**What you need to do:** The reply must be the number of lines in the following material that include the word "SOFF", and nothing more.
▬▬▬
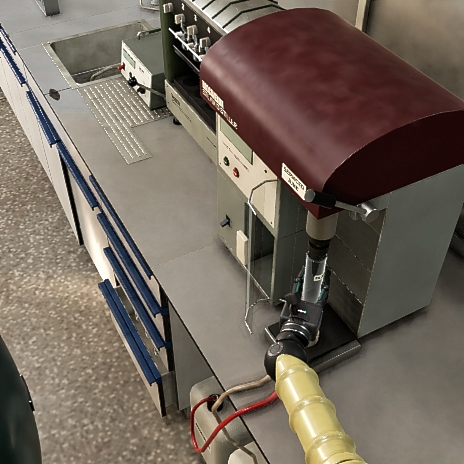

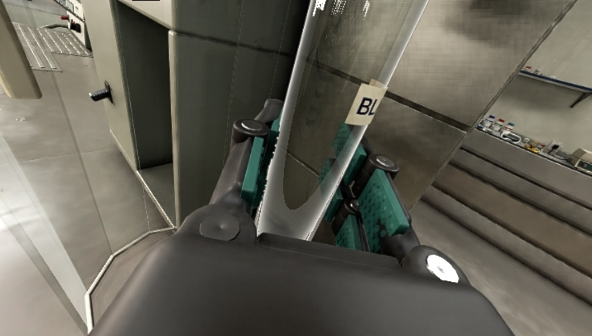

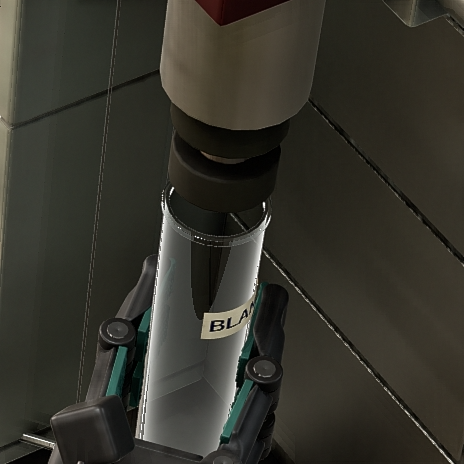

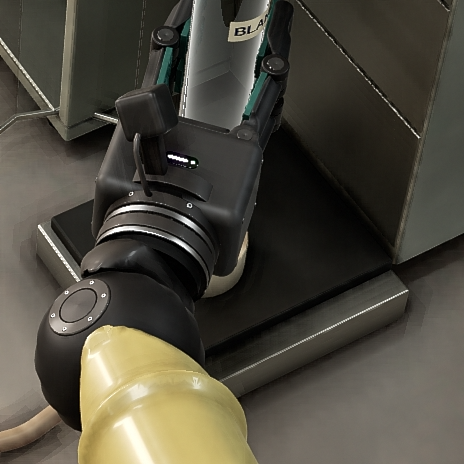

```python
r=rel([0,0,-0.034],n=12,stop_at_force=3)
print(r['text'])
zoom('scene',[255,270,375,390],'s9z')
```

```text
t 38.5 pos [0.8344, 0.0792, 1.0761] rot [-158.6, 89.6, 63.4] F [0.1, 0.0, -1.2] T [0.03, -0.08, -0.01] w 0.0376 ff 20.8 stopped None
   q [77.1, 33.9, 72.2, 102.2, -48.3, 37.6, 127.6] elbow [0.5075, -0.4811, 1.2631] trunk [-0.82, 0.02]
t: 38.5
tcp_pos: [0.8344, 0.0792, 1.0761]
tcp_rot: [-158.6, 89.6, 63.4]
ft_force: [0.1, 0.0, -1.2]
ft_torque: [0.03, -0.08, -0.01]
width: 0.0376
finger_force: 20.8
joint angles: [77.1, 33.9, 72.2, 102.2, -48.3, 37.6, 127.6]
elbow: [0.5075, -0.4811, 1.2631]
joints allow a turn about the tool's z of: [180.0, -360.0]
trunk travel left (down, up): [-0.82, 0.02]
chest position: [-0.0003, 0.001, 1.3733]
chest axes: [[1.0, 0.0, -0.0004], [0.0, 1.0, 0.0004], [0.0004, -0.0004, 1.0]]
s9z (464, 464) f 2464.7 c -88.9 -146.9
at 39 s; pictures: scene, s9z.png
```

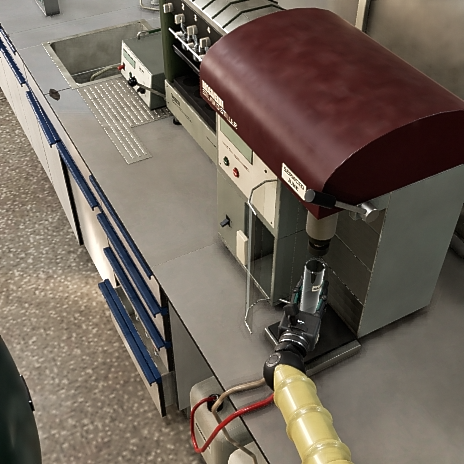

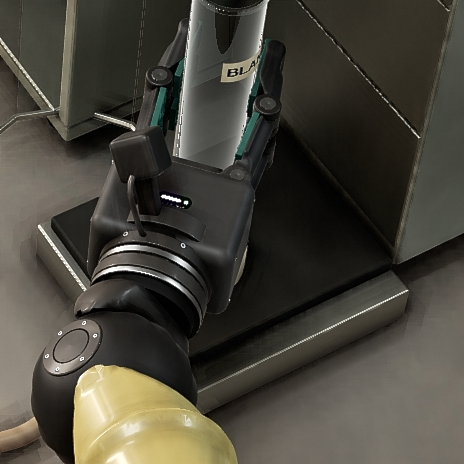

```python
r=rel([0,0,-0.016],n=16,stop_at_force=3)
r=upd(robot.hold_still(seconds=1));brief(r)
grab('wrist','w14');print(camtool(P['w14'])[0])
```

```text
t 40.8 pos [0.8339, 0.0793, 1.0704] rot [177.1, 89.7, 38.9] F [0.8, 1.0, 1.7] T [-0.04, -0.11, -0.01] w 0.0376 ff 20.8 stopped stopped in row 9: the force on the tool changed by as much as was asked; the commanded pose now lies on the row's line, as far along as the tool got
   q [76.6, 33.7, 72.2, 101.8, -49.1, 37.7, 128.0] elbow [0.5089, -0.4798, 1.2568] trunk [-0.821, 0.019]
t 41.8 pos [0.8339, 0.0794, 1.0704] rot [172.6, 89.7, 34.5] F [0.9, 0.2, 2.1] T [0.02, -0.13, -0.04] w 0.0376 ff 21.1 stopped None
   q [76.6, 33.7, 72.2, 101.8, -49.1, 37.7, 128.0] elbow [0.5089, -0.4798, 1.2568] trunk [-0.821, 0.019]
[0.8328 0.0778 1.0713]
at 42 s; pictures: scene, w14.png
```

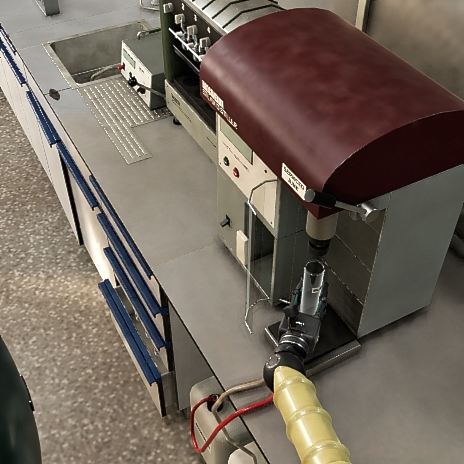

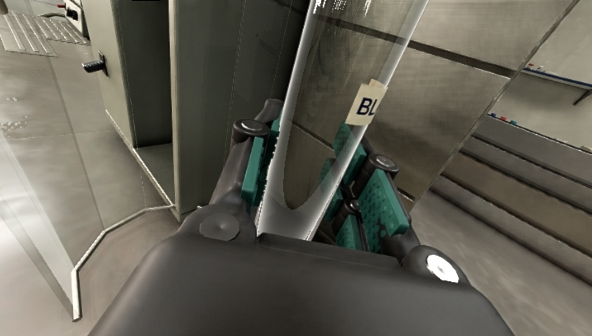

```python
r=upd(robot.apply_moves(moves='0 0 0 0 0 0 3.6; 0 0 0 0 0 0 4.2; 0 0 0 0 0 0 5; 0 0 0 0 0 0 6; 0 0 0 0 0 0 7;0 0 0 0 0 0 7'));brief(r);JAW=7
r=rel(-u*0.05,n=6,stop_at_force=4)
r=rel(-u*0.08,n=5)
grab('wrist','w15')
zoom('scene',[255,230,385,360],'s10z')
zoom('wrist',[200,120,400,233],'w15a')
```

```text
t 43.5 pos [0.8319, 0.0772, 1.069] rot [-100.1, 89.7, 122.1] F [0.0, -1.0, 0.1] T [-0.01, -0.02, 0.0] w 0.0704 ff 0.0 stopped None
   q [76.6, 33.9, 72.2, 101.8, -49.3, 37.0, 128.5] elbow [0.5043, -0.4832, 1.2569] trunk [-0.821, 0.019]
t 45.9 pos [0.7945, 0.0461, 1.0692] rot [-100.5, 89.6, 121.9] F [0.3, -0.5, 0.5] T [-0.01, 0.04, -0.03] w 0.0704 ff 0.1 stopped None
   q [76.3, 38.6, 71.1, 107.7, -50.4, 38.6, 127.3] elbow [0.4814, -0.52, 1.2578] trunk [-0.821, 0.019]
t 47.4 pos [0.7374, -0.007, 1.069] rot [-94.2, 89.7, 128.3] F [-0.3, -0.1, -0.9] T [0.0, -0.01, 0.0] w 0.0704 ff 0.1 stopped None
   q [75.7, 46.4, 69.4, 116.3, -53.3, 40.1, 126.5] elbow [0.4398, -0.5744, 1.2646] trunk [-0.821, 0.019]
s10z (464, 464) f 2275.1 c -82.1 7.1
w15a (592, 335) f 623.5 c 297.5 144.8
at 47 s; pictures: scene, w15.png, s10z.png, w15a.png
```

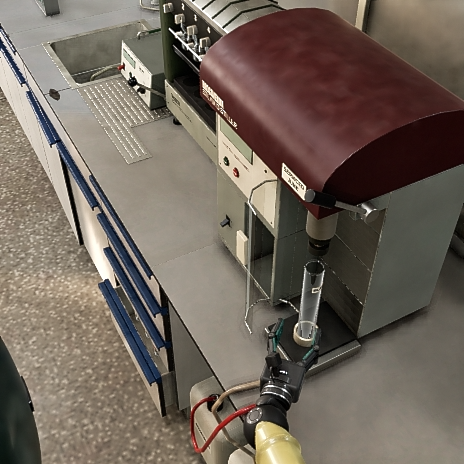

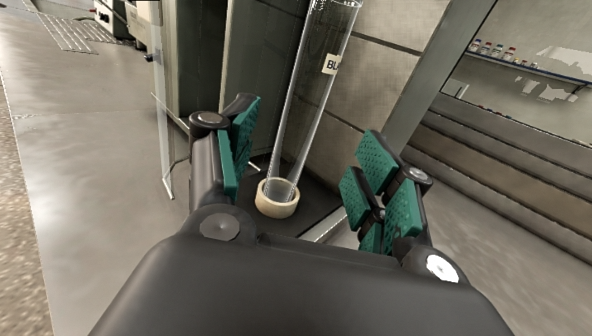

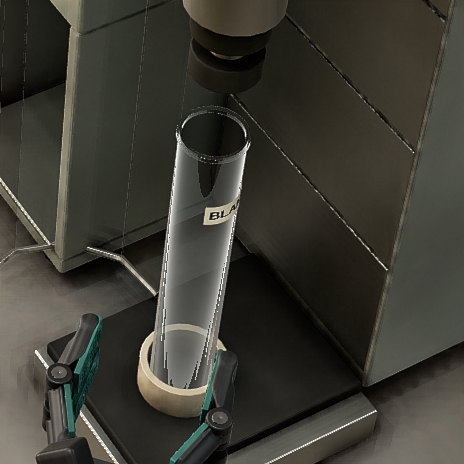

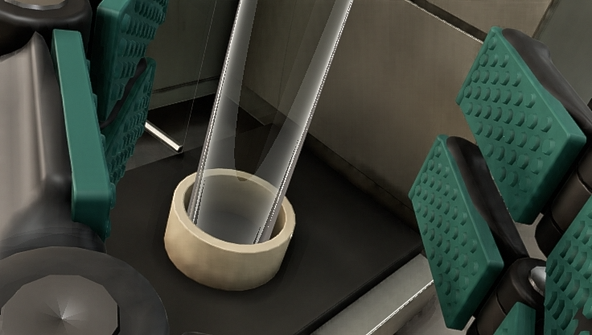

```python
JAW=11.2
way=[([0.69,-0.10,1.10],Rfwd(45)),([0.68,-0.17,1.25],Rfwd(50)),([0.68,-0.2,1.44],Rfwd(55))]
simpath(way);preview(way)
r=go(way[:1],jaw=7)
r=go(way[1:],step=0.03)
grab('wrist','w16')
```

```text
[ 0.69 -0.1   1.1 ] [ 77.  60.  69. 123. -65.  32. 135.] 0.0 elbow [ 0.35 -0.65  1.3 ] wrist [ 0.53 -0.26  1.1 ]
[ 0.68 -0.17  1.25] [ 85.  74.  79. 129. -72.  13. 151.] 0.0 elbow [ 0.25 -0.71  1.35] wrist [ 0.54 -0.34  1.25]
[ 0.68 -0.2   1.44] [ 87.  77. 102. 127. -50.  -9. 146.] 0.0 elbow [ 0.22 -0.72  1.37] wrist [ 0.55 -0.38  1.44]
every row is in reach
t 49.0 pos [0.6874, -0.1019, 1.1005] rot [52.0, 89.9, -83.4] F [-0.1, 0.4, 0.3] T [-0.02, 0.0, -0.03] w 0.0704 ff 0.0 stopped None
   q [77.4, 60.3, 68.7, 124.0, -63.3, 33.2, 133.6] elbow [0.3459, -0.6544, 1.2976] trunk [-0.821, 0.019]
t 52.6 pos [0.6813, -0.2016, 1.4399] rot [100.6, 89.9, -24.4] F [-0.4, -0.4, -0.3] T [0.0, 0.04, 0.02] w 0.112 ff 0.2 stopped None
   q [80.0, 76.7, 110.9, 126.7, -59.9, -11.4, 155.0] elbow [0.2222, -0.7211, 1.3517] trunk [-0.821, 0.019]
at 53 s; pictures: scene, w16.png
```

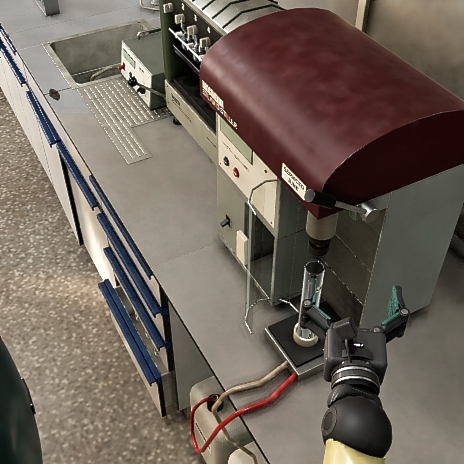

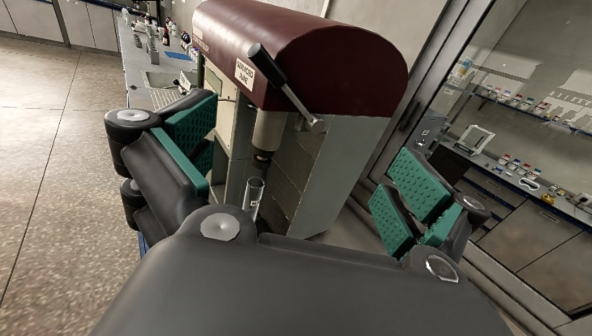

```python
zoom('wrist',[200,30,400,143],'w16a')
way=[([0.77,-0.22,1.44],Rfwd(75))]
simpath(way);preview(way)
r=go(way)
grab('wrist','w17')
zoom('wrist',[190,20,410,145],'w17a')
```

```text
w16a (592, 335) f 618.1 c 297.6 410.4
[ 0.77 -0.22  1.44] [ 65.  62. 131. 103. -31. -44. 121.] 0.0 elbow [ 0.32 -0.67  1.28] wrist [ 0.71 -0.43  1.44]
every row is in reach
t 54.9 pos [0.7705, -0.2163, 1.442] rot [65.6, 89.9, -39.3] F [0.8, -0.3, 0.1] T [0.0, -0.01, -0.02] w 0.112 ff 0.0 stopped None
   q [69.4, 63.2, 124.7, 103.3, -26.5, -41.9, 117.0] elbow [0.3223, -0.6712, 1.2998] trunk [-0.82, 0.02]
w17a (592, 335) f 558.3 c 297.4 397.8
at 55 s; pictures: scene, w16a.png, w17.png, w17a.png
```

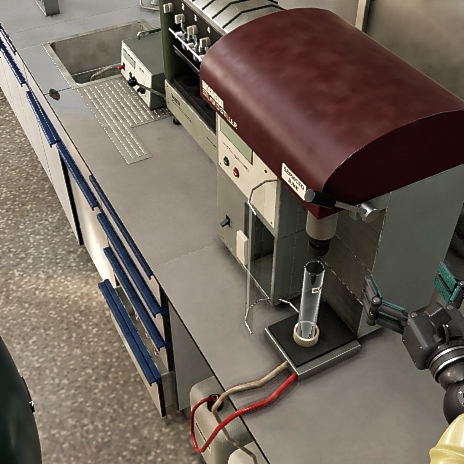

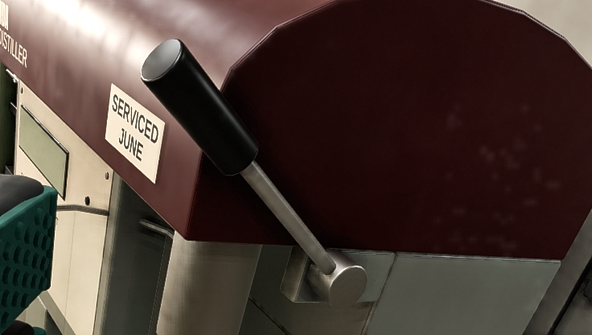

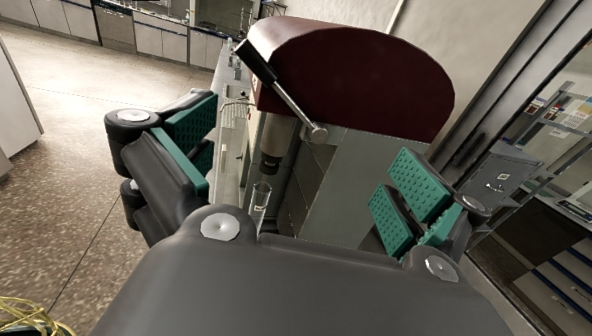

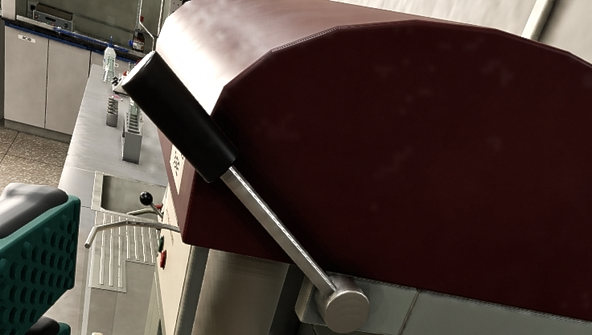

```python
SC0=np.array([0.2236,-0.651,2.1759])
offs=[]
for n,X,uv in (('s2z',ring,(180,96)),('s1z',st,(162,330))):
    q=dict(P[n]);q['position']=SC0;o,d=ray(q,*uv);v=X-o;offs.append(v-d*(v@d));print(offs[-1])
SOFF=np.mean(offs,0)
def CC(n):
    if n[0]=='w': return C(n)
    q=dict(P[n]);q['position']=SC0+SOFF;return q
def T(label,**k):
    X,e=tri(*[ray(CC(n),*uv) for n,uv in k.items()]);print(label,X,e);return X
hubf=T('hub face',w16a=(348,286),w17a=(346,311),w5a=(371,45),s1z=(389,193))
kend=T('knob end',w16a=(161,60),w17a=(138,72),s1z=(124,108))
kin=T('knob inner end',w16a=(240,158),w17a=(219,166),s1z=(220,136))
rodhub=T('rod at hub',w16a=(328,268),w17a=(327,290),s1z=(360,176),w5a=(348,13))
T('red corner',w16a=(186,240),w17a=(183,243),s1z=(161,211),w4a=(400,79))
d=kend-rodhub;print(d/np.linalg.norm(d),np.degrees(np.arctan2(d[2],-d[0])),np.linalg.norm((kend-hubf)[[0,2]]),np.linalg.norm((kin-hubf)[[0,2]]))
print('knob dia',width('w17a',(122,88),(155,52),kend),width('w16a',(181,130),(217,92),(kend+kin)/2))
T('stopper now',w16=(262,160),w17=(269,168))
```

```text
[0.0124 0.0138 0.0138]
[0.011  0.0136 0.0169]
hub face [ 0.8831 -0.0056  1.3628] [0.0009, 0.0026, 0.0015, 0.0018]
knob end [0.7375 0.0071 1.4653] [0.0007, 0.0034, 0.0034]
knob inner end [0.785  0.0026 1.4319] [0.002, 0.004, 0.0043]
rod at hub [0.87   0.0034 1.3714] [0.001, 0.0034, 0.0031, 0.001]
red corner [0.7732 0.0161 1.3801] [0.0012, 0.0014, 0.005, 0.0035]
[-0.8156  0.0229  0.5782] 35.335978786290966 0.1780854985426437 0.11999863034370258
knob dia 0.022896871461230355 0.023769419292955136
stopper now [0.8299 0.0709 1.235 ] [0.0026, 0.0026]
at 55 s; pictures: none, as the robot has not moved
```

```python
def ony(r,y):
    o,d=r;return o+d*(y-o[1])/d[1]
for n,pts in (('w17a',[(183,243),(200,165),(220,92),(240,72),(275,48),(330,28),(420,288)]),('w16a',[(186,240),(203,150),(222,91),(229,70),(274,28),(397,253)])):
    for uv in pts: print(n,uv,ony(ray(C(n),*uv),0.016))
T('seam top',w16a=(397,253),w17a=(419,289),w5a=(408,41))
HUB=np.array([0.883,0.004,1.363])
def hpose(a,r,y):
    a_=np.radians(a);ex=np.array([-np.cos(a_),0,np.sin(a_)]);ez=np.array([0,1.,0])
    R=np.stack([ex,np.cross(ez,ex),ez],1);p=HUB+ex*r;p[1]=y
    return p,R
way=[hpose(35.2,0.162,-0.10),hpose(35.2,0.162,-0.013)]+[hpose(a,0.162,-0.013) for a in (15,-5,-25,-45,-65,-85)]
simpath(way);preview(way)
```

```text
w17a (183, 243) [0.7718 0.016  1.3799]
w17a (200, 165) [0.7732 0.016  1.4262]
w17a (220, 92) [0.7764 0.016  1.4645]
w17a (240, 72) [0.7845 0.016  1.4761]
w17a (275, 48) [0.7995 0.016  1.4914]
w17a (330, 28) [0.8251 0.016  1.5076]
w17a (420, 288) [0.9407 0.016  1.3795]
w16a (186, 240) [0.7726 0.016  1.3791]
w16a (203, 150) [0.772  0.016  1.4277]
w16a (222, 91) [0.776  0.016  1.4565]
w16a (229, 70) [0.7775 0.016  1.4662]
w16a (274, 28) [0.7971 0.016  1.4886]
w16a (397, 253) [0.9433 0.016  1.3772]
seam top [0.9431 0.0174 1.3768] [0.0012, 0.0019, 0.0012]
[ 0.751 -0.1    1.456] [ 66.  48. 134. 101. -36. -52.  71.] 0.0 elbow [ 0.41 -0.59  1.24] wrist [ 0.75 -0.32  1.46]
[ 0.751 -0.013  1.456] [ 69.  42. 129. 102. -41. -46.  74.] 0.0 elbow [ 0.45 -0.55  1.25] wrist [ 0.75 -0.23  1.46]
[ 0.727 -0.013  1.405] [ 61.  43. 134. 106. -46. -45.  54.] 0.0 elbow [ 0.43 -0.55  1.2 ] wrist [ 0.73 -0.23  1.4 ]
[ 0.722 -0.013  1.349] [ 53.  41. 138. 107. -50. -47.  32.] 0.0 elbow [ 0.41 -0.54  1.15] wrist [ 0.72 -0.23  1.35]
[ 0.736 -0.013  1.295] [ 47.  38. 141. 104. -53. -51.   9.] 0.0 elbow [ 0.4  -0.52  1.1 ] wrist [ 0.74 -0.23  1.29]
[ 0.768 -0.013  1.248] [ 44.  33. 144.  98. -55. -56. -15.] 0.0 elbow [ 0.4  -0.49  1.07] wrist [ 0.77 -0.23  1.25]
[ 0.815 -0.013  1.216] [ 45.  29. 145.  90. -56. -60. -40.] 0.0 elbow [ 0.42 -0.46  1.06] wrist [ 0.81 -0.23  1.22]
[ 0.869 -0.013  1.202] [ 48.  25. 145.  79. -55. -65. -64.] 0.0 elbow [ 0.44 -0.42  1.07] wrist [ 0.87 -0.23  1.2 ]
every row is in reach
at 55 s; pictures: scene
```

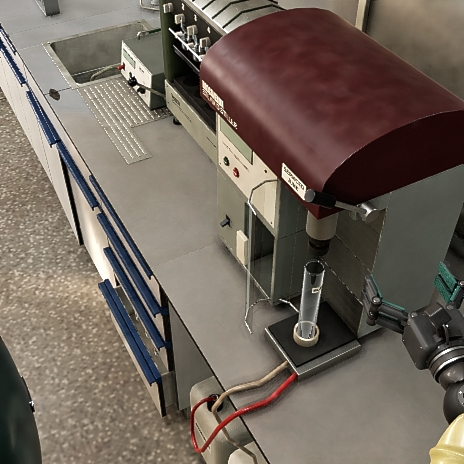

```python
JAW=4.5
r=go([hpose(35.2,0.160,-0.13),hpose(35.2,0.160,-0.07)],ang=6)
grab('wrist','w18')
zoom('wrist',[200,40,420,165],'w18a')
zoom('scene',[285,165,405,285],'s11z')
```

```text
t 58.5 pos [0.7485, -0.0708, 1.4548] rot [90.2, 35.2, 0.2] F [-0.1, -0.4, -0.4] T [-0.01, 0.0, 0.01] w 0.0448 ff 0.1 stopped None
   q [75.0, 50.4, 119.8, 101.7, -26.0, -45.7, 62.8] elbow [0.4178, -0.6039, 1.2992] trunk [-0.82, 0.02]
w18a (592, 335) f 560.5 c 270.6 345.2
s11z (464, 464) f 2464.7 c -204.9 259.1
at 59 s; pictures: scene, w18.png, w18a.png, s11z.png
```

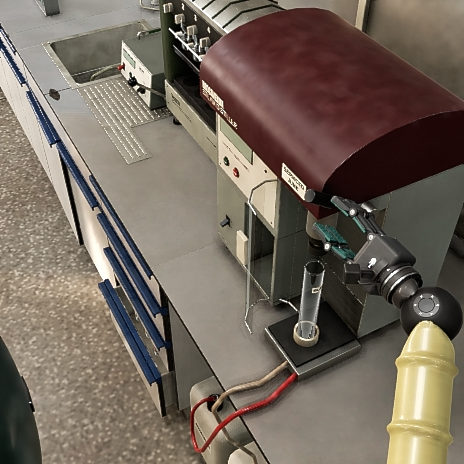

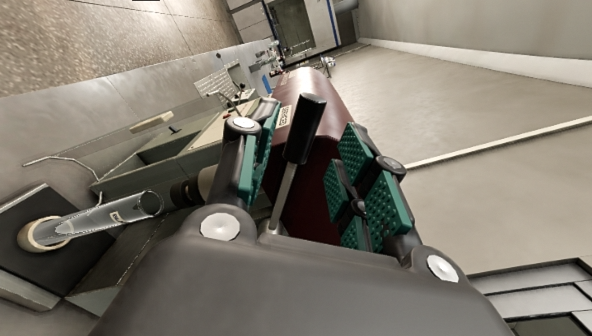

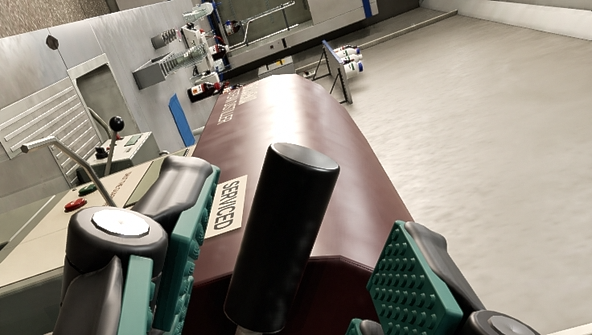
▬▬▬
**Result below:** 2